Sunday, December 9, 2012

Day 231 Beginning of the End

Ha ha ha.  That sounds rather ominous doesn't it?  Not so.  Tomorrow starts the process of my last joy juice.   Six months, twelve treatments of 50 hours of infusion each.  I'm about to make an appt for my bloodwork to be done tomorrow.  Then Tuesday starts the three day process of chemo. 

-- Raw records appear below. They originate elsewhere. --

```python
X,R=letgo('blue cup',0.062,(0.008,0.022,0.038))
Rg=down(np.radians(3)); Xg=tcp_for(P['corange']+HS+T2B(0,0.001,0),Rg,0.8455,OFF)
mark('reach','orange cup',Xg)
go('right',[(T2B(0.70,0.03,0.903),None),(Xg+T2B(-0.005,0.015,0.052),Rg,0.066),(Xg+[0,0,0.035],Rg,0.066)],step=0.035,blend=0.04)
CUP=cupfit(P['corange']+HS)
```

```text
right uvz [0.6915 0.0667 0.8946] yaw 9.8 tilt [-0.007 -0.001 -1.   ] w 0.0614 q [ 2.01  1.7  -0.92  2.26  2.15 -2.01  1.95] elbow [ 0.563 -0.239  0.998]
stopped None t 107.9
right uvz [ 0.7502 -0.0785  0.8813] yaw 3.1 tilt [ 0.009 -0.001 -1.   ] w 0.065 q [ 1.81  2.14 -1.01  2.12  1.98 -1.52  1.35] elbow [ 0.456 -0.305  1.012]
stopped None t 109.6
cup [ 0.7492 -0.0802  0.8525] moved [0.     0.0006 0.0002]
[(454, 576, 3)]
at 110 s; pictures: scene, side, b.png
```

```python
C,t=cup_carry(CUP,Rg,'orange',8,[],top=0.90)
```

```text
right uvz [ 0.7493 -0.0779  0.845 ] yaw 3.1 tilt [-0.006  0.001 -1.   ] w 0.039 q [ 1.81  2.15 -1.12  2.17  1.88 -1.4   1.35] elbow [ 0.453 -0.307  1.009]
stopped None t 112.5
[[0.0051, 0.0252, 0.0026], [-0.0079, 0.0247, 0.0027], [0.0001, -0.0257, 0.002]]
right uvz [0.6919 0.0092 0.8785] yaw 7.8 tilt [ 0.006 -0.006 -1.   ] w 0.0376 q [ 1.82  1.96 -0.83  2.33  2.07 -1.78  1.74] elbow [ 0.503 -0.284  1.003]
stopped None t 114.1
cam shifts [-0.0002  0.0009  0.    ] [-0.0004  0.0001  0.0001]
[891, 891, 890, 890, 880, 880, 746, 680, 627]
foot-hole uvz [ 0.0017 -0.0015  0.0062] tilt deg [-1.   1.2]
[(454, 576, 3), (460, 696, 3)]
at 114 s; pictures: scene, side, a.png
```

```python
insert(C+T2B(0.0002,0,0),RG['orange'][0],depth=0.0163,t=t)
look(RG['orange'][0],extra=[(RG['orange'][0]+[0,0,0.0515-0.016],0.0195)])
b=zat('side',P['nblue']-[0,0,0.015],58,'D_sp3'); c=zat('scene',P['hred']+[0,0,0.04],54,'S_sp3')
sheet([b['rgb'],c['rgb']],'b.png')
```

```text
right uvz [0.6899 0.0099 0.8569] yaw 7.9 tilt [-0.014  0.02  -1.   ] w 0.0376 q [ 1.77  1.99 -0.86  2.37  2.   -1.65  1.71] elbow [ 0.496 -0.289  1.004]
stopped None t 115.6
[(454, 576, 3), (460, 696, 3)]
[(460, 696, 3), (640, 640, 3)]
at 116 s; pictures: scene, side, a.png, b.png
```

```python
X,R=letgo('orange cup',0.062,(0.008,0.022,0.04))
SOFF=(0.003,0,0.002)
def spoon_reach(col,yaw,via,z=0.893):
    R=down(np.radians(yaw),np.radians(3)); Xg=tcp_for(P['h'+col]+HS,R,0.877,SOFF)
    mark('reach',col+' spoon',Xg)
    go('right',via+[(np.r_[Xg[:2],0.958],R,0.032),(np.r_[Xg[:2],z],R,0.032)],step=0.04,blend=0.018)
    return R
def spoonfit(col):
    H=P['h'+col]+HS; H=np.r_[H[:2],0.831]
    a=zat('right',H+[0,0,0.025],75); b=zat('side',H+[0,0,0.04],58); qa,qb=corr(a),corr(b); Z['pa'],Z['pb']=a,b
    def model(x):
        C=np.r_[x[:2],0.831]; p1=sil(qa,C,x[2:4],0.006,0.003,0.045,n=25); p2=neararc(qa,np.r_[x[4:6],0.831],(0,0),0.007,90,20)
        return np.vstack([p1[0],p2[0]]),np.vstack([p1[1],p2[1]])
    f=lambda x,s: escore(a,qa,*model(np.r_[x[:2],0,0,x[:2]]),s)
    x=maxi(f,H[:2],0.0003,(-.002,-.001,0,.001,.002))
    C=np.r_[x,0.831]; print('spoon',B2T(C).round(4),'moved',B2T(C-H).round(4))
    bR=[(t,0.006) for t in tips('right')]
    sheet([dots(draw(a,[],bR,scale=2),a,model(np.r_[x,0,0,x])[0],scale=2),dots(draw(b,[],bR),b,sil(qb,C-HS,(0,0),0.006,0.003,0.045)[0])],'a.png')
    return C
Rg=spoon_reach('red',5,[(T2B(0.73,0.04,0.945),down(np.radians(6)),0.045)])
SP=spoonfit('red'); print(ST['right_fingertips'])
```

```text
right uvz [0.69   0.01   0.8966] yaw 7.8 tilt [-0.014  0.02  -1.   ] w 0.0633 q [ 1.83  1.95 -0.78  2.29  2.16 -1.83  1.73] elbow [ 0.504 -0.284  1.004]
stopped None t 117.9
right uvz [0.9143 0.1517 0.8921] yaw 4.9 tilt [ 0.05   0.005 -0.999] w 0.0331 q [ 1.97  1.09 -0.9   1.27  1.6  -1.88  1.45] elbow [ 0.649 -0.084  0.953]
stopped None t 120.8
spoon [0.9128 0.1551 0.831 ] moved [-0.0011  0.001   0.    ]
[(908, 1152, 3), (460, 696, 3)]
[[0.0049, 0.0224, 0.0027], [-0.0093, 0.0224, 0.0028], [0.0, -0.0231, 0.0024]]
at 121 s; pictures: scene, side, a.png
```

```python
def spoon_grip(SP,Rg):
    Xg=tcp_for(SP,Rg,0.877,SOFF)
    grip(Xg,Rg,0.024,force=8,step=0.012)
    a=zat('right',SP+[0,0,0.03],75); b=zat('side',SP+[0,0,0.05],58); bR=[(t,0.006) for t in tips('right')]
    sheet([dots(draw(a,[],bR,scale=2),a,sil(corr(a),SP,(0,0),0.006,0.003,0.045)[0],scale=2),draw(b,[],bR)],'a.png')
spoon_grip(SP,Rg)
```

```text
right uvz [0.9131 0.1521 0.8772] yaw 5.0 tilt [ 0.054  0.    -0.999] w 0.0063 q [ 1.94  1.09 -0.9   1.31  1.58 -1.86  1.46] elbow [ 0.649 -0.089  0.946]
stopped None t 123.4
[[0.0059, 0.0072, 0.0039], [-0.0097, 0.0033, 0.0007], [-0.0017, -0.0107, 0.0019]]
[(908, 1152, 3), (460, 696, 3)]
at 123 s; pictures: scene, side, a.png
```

The weather is not cooperating.  It is supposed to be cold and windy on Tuesday which is the day for oxilliplatin.  Yikes.  That neuropathy reacts to cold resulting in purple hands and feet and stinging sensations.   I'll be wrapped up tight with gloves, extra socks and lots of mufflers wrapped around my throat and face.   I had none of that this last treatment without the oxiplattin but my fingertips, toes and mouth are experiencing neuropathy not associated with cold.  My fingernails, toenails and teeth feel loose.  They aren't, but the numbness of the digits have strange symptoms. 

The blessed scripture I was led to today addresses all of the above.  2 Corinthians 4:17,18.

"For our light and momentary troubles are achieving for us an eternal glory that far outweighs them all.  So we fix our eyes not on what is seen, but on what is unseen.  For what is seen is temporary but what is unseen is eternal."

As I face this upcoming treatment with a little hesitancy and concern, I have to remind myself that it is termporay.  Six months ago, I couldn't see the end and, even though this is the last one, it is hard for me to imagine being without all the side effects that I have been living with these last 24 weeks.  I have to take my blinders off to see the unseen.  I know, that sounds like an oxymoron but it isn't.  It is so easy to focus on what is happening right now and forgetting about what is to be, the unseen. 

Precious Lord, Jehovah Rapha,
Thank You for helping to put my priorities in order.  Thank You for helping me to focus not on the seen which is temporary but on the unseen, that which is eternal. 
Thank You today Father, for blessing me, for healing me, for loving me, for forgiving me and for keeping my eyes where they belong. 
In Jesus' precious name, the name above all names.